Homeward Bound takes place on the ship carrying Yash/Glatstein back to Europe and then the train taking him to Lublin. It mixes observations of his fellow passengers and their interactions with memories of growing up in Lublin under Russian rule. There is not much structure to this, and any broader connections are left to the reader: the news of Hitler's Night of the Long Knives arrives during the voyage, for example, perhaps echoing a childhood where revolution, tyranny and pogrom were never too far away.
"The seamstress, Beyle Perl, was a Socialist Zionist, who actually tried to recruit me to the cause. I must have been about seven or eight and she was probably seventeen, a strapping girl, with long, thick braids. She talked to me about Dr. Theodore Herzl, about the worker's struggle for a better life, and arranged for us to meet one Sabbath afternoon to visit the organizational headquarters, just off the new road. However, my younger brother betrayed me, and my pants and boots were confiscated to prevent me from going out. Father commented that the Zionist revolution would also carry on without me. As for me, I could swear that those impounded boots forever destroyed my chances for a political career."

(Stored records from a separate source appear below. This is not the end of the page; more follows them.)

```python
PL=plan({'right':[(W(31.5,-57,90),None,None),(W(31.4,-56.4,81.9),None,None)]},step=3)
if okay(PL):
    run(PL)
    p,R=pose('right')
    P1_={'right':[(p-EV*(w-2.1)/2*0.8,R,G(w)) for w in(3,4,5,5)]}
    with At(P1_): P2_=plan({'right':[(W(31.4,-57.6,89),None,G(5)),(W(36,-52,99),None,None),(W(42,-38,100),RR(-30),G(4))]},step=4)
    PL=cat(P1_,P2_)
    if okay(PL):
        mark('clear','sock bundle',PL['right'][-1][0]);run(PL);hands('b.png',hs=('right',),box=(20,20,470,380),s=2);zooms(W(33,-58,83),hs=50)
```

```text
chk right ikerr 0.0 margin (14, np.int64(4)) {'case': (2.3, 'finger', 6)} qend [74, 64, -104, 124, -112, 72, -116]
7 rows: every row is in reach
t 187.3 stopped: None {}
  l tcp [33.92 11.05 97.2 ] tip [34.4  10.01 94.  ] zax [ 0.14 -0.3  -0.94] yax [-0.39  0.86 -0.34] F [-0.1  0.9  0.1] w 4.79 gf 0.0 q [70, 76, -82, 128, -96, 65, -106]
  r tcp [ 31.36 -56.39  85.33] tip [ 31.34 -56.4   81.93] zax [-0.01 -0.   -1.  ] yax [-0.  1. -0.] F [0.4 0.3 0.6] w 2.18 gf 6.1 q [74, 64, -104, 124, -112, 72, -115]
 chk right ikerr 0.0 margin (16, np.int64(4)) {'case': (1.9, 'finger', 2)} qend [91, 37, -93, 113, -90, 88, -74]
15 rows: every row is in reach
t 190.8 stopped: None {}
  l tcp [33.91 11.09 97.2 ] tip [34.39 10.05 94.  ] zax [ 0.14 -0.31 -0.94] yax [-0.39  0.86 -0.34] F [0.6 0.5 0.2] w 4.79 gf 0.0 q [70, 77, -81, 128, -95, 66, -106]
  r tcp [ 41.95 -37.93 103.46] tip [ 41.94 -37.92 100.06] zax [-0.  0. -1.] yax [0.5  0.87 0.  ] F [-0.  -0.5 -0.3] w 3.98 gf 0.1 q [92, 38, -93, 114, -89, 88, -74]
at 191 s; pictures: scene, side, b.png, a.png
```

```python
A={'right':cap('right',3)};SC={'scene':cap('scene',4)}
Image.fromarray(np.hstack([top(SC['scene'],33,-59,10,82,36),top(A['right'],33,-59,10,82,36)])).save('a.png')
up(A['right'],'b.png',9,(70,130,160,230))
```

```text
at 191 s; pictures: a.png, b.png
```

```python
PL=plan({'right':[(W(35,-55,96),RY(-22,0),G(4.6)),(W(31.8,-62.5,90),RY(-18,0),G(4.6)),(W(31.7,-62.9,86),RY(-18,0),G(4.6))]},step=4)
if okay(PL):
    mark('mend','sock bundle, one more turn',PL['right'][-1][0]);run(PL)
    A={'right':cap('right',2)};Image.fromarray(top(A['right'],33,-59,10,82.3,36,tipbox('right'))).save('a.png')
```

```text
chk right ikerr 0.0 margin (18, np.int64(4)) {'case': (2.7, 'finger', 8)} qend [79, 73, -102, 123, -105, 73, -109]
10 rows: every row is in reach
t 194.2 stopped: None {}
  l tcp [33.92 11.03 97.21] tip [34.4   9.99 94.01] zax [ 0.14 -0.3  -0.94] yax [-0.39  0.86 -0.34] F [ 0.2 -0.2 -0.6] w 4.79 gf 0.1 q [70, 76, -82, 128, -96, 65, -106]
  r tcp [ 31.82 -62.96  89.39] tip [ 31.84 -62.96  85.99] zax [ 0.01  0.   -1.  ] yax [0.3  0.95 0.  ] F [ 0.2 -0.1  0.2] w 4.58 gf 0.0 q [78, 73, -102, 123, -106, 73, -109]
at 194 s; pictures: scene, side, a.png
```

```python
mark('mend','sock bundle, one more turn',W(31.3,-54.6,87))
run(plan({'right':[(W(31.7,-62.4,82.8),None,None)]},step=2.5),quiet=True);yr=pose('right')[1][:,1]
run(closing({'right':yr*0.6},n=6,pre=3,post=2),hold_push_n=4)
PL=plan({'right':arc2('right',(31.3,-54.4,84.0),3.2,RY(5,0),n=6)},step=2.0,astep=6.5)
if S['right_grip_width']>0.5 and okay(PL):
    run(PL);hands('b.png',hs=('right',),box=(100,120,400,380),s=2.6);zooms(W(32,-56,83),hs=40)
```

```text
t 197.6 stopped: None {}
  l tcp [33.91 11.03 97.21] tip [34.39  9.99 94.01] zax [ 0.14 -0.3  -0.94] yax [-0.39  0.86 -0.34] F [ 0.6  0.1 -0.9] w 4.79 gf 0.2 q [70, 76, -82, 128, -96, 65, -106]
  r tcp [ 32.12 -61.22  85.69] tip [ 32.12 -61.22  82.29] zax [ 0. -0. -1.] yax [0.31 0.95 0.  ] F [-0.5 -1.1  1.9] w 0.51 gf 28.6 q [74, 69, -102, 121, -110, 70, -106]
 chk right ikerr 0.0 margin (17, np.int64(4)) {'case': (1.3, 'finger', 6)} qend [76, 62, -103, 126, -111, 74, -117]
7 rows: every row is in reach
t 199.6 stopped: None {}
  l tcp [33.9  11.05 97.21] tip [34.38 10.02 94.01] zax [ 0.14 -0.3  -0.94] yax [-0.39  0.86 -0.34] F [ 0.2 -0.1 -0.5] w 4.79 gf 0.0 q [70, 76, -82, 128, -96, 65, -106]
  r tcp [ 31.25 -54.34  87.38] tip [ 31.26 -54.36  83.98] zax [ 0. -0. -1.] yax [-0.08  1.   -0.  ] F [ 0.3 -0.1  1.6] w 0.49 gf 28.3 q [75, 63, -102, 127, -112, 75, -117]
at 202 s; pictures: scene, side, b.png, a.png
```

Homecoming at Twilight picks up the story — in so far as there is an ongoing story — after Glatstein's visit to his mother (which is never described) and is set in a sanitorium-like hotel in a small Polish town. It describes his conversations and walks with a range of figures: the rabbi Steinman, an arrogant teenage scholar-prodigy, one of his old teachers, and so forth. Their lives and stories present a broad-ranging if scattered portrait of the diverse but intense Jewish engagement with teaching and learning. There are also cameos of an array of petitioners who want messages taken back to America, mostly asking relatives for money, and a description of a visit to the nearby town of Kazimierz.
"As Nuffield led me out of the main street, I noticed that our horse was still standing by the water pump. The driver, installed on an overturned barrel, was talking with a water carrier, who stood there with his pole and pails filled to the brim. The streets which led away from the planetary system of the pump had no trace of squalor, although they were narrow and wound their way downward. Yet no matter how low-lying the streets actually were, the hill above them seemed part of the valley. Its cheerful greenness flooded the area below it with patches of sun and shadow on the graceful little houses and the gardens where tables were set and gay couples sat eating."
Even in translation these novellas hint at Glatstein's power as a poet; if they had been written in English they would surely have a place among the recognised modernist classics. As it is, they offer a kaleidoscopic portrait of Jewish life in Poland in the first third of the twentieth century.